Cuando se publica un libro, todo es alrededor silencio. Estoy contenta con la edición, pero soy la única. Bueno, se lo mandé a mi prima de Uruguay y le encantó recibirlo. La empleada de Correos, que me tiene vista, me preguntó si hacía el envío a mi hija. «No, a mi prima», le dije, pero me inquietó la vida que hubiera ocurrido si escribiera a Uruguay a la hija que no tengo. El hijo que tengo está en Londres, pero no se lo he enviado. Le mandé una foto por wassap. Me dijo: enhorabuena, mami; así, todo escrito en minúscula.
viernes, 1 de enero de 2021
Pequeño cuento de Año Nuevo
En cada inicio se esconde una falacia. En el de las palabras el fraude del significado, fruto cuyo dulzor deja la promesa de una semilla que se lanza al otro lado del camino. En el de los cuentos, la farsa de que la memoria los ha conservado, miel dentro de un tarro en lo alto de la alacena, a lo largo del tiempo que hubo una vez. En el de la escritura el embuste de que fue regalo de los dioses, un mar que nutre los ríos y los arroyos y alcanza el manantial y se adentra en la roca.
lunes, 28 de diciembre de 2020
Cuentos del hada jubilada (vigésimo segundo)
Os diré lo que me ocurrió el año pasado. Minutos antes de la medianoche decidí subir a las almenas para desde la altura despedirme del viejo año. Ascendí por la escalera de caracol, a oscuras a aquellas horas y al llegar arriba encontré cerrada la verja. Me di la vuelta y descendí casi rodando, pero llegué demasiado tarde. Alguien había clausurado la puerta de acceso. Grité, claro, pero mis berridos se perdieron en mitad de la algazara general por la venida del nuevo año. Solo, sin copa con qué brindar, muerto de frío, abandonado. ¿Habré de despedir dos años este?
miércoles, 23 de diciembre de 2020
Cuentos del hada jubilada (vigésimo primero)
El desierto es sed que se manifiesta con el vacío.
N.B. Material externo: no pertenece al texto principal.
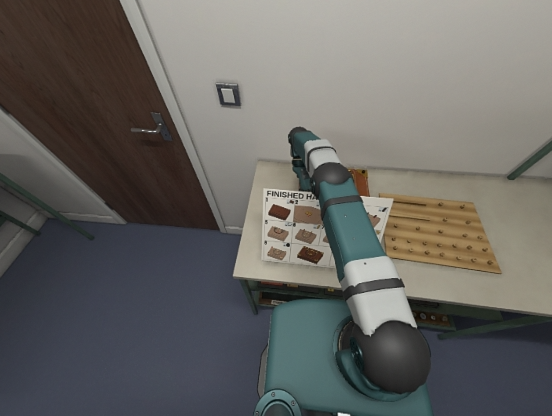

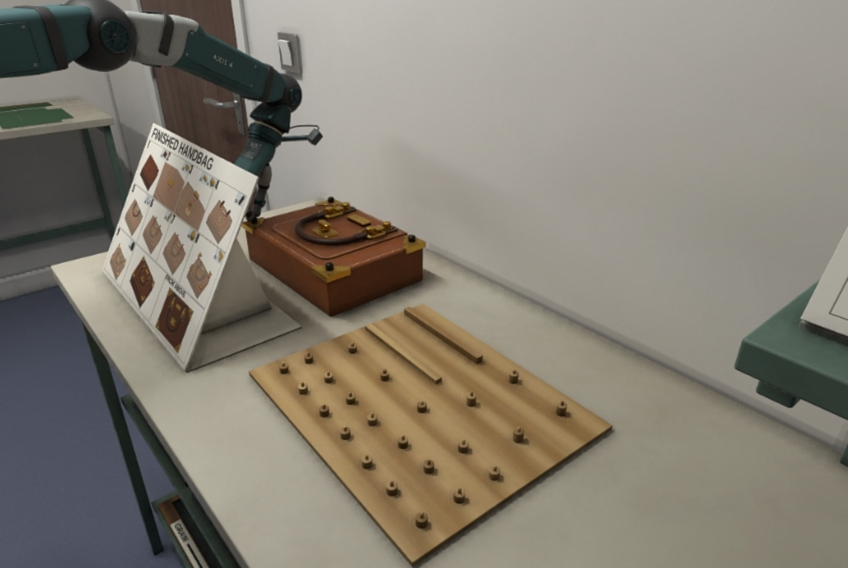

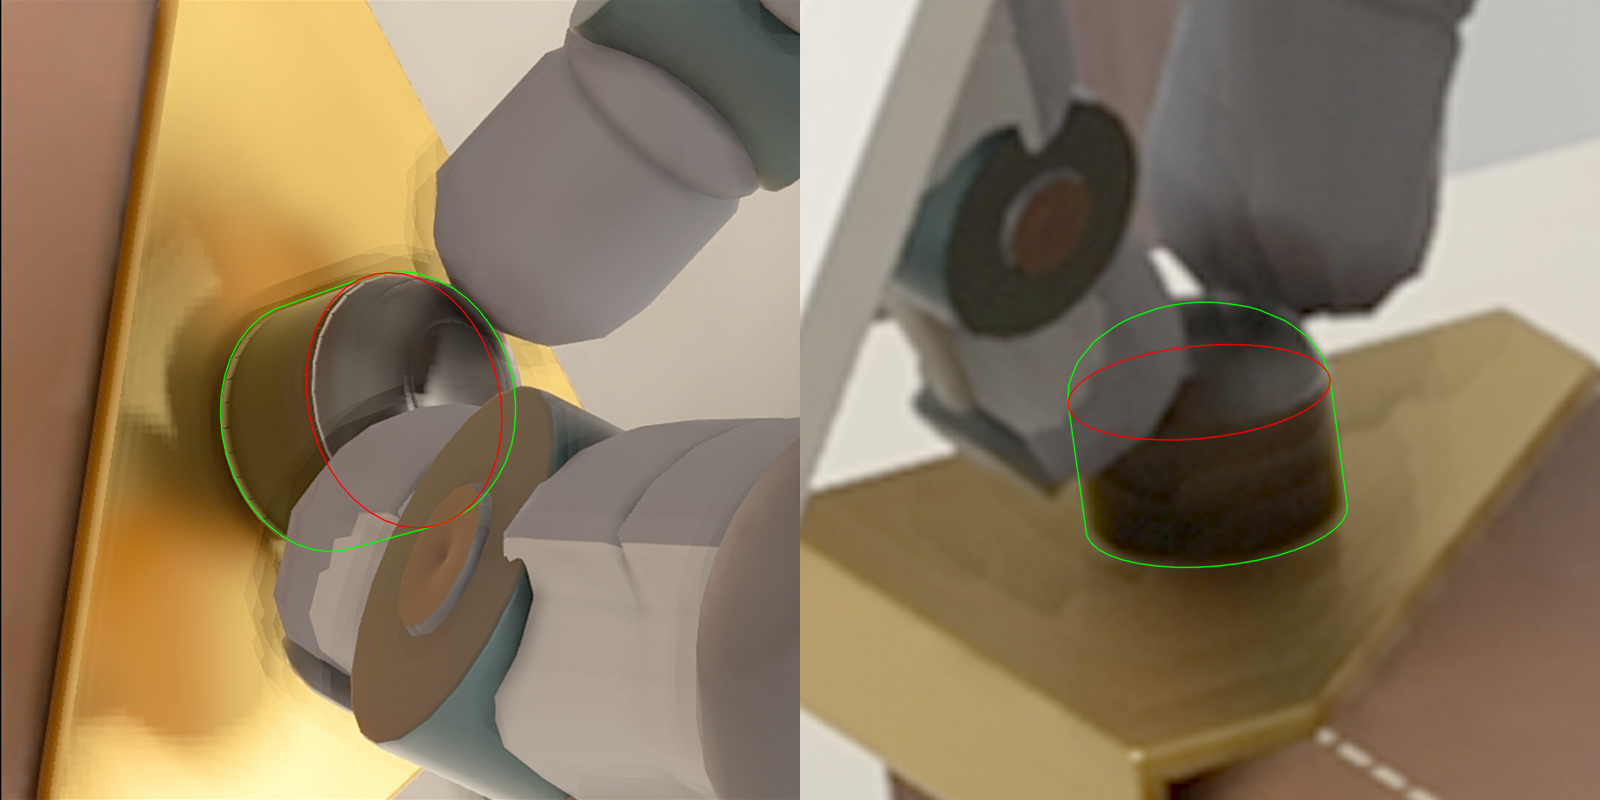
No es grito, como los bosques. Tampoco oración, como son los ríos. Ni la melodía de las nubes. El desierto, cauce de un deseo. Agua que no está regando. Sombras que no habitan. Es voces que no celebran. Una mirada sedienta de realidades, el desierto. A veces, también, un oasis. Un hilo de humo que sutura lo real en lo irreal. Las palmeras, una rana que chapotea por la orilla. El oasis es un desierto que ha dejado de tener sed. Deseos que se transforman en una mata con flores.
sábado, 19 de diciembre de 2020
Cuentos del hada jubilada (vigésimo)
Los cisnes avanzan por el centro del río. Se han lavado y limpiado con el pico, y han realizado sus cantos rituales. Ahora desfilan. Uno tras otro. Son los amos del tiempo. Por no verles, cuando atraviesan su territorio, los patos sumergen la cabeza en el agua con más frecuencia que de costumbre, como si de repente les entrara un ataque de hambre. Las gaviotas les graznan. Reunidas en su reducto, aprovechan su cualidad de muchedumbre para abandonar su descanso y lanzarles, a coro desangelado, sus chillidos. Los cisnes, ni se inmutan. Han nacido solo para posar en cuadros románticos.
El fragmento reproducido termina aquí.